By pushing things into the language, what I mean is that for example C# has stack allocation and the JIT is a very straight line compiler (for many years it was basically a C++ compiler, opts wise). The Java guys refused to add this complexity to the language and instead implemented escape analysis and scalar replacement. Now with Graal they're doubling down on that approach: there are no proposals to add stackalloc to Java, but Graal is capable of eliminating allocations in far more cases than previously. In other words Java can automatically mark things as stackalloc (sorta) without the user thinking about it, and it gets better over time. Whereas C# code does not get less allocation heavy over time.

A more obvious example is value types. CLR guys put value types into the runtime and type system. Now Java is going in that direction too, but actually, the Truffle guys have demonstrated that they can specialise data structures to get the same layouts that value types give you on the fly with compiler techniques again (e.g. List<Integer> is compiled to List<int> behind the scenes when possible). And both C2 and Graal inline code more aggressively than the CLR does, and when functions are inlined together more EA is possible, so that's like passing data by value instead of by reference.

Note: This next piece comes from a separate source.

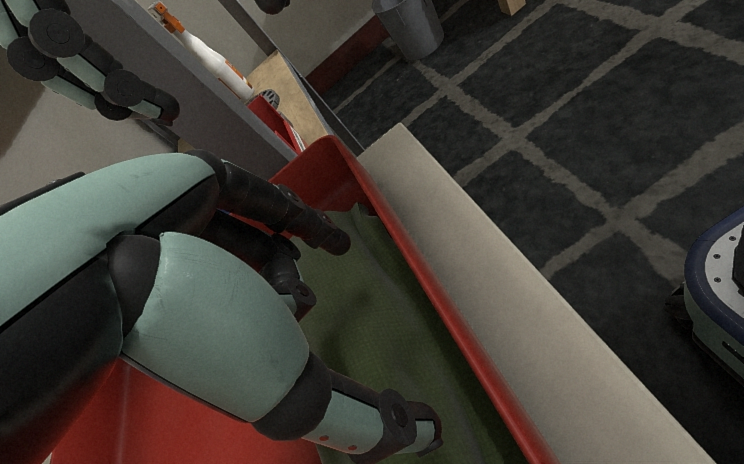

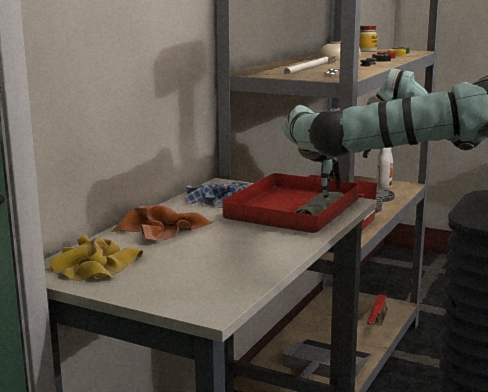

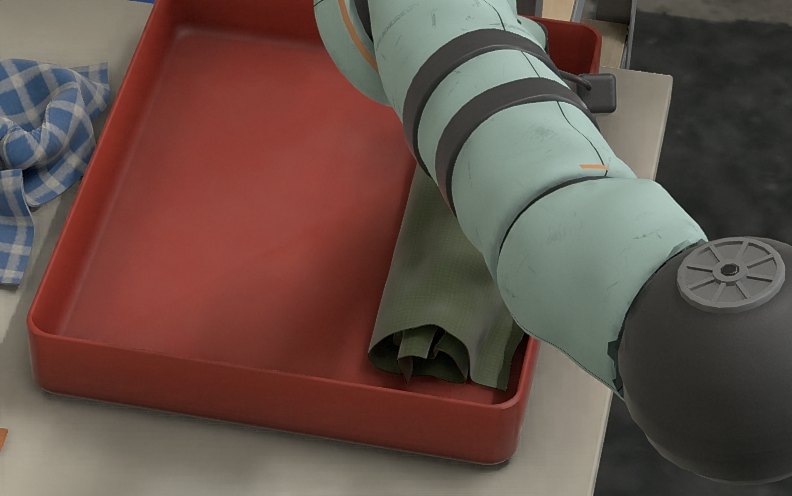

So it's not really clear that Valhalla is going to be necessary in the end, if that line of compiler research is pursued further, and over the years I've been revising what I anticipate the performance improvements to be from it downwards.

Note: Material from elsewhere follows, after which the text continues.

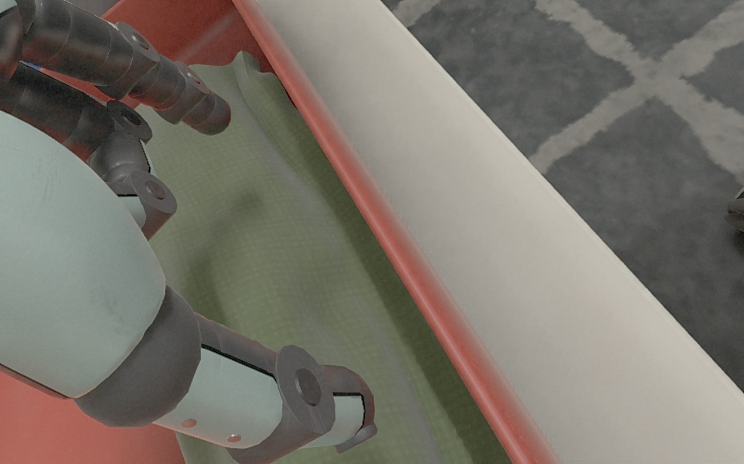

And finally Spans in C# are yet another example of this. Java has ByteBuffer which provides a similar abstraction, but it doesn't do e.g. array slices or access to the stack. But then again, you hardly need to think about the stack when writing Java because the runtime will use it most of the time the human would have done anyway, and the collections API offers sub-array access with inlined and fully optimised accesses. I would note that Go and C++ are both designed with AOT compilation in mind and neither are widely held up as examples of excellent language design.

Overall, it's not clear that we've reached the limit of what runtimes can do. It seems more likely we've reached the limit of what runtimes written in C++ can do before they hit the sort of complexity scaling limits that make Java and C# so widely used to begin with. The speed with which the Graal/Truffle guys have been able to develop new optimisations that were theoretical for years with the C++ compiler is remarkable - even things where the more traditional branch of Java development is considering .NET style language complexification to get it.


Is there any problem in using this in applications that verify the code signature?


It's the bytecode (the 'intermediate language' in CLR terminology) that is verified by signature, not the dynamically generated machine code, so it won't make any difference.